Зубова вообще говорила, что в двадцатом веке все мужики стали бабами, а бабам приходится быть мужиками. А Главный и Савичев ей казались настоящими мужчинами, и хотя первый был моложе ее на четыре года, а второй — на все десять, она при них всегда старалась быть в полном порядке — без всяких особенных мыслей, конечно. А если особенные мысли приходили к ней иногда, то все равно это были только мысли, дела никакого по всей ситуации быть не могло…
Эта история с Верочкой была совершенно дурацкая: Зубова всегда старалась ставить к ней в пару на дежурства именно Савичева или Людмилу — самых активных и почти уже дозревших до самостоятельности врачей. И еще всегда намекала им осторожно: мол, если не будет особых хлопот и происшествий, дал бы он (или она) по доброте душевной выспаться ответственному дежурному, потому что доктор Квасницкая очень замотана.
Вера-лапушка приносила с собою пару коробок мармелада и за дежурство меж работой и дремотой постепенно его приканчивала. Ее любовь к сладкому была анекдотом еще в институте. В войну, весной сорок четвертого, когда они сдавали патологическую и топографическую анатомии, тоненькая тогда, как тростинка, Верочка заявила родителям, что ей нипочем этих экзаменов не сдать, если родители не снабдят ее мозги вдосталь сахаром, который по науке просто жизненно необходим нервным клеткам.

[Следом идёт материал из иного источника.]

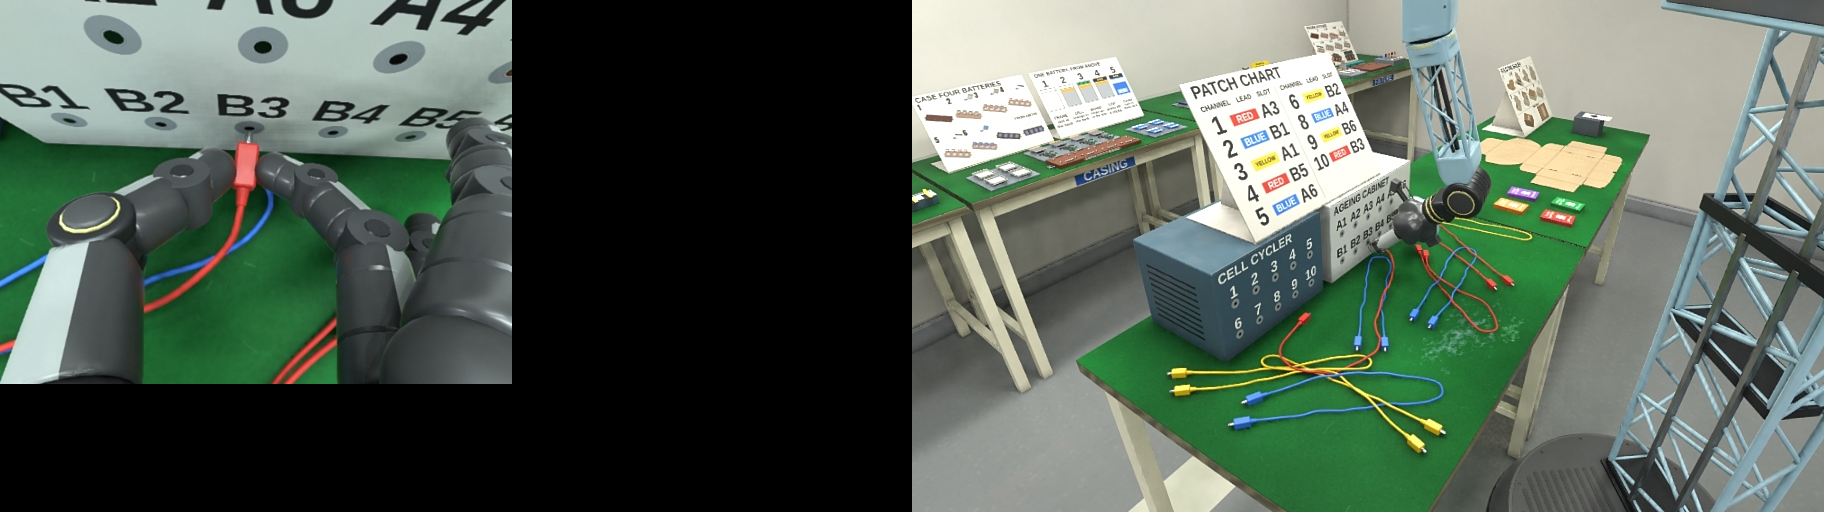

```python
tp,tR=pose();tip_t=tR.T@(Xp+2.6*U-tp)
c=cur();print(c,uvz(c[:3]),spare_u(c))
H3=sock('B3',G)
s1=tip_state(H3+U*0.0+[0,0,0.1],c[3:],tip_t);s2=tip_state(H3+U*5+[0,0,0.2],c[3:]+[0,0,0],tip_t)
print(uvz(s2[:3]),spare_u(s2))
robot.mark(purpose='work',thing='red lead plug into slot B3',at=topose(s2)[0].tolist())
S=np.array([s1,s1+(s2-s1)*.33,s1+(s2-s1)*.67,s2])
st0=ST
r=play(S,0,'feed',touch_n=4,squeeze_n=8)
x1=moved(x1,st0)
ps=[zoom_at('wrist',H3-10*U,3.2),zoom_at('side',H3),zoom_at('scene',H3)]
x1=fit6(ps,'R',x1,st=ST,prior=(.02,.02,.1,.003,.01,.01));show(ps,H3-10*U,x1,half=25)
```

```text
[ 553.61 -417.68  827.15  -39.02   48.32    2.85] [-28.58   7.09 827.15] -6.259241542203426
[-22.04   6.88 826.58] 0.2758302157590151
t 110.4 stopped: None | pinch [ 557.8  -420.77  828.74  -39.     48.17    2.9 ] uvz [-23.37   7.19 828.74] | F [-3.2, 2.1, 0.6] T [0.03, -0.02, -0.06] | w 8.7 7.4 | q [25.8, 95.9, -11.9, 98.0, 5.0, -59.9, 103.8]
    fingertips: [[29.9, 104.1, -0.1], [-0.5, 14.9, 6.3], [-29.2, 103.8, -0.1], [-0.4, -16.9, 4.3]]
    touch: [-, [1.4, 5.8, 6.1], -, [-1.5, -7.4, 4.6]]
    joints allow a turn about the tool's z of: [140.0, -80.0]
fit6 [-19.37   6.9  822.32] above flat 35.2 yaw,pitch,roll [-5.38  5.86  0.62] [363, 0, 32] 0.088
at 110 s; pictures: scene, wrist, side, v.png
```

Верин отец, горбатый бухгалтер, отнес на барахолку только полученную в премию по ордеру драгоценность — кирзовые сапоги, и — то ли обменял их там сразу, то ли продал, а купил уж потом — принес он, в общем, Вере-лапушке добрых шесть месячных рабочих пайков: два кило сахара и два кило какавеллы — липучей, тяжелой сласти из сои с патокой. Какавеллу тогда выдавали по карточкам за сахар в двойном размере.
Готовились к экзаменам еще со школы всегда вместе, и Веру, как всегда еще со школы, все время клонило в сон. И Зубова, как обычно, все время ее тормошила, заставляла голову мочить под краном и сахар сосать для блага нервных клеток. Самой Зубовой тоже очень хотелось сладенького, но, хотя Вера ей и предлагала, и в доме она была как вторая дочка, лопать тот сахар с Верой на равных было совестно, и она брала за день разве кусочек-другой, да и те разламывала на четвертинки, чтобы растянуть удовольствие.
Патологическую анатомию Вера все-таки на тройку вытянула, а топографическую провалила. Сахар кончился, на топографическую анатомию осталась одна какавелла, к тому же надо было заниматься не только по учебнику, но и на трупе в анатомичке… Заниматься в анатомичке мало кто любит. Но Зубова там готовилась все-таки три дня из пяти, а Верочка пошла с ней туда лишь один раз и сказала, что у нее сейчас такое состояние, что без сладкого она не соображает ничего, а нести туда с собой какавеллу в те дни было не совсем удобно. И когда Вера провалилась, Зубова, приведя захлюпанную лапушку к ее родителям, просто не знала, куда глаза девать, — ей казалось, что это она виновата, и вся сладкая история стала ей прямо поперек горла, но Верин отец вздохнул только: «Ты, Туся, не расстраивайся. Ты же знаешь, Туся, какая она у нас… — Он подумал и сказал: — Какая она у нас слабенькая».
Зубова кивнула, хотя ей сделалось еще стыднее, она ведь знала, такая ли Вера-сластена на самом деле слабенькая, как это считалось в доме. Она ведь не родители: для нее в Вериной жизни никаких секретов не было, как и для Веры в ее жизни. И ведь они вдвоем тогда бегали в госпиталь, где лежали нынешний зубовский муж и Верин Славочка (то, что они медички, очень поспособствовало роману: Славочку как раз после третьего курса призвали в сорок первом военфельдшером). Но у Зубовой хватало воли уходить из госпиталя вовремя или не приходить туда три дня, чтобы не прогореть от любви, а у Верочки не хватало, а когда она уходила все-таки, так ее клонило в сон, и какавеллу в анатомичку брать было совсем неудобно.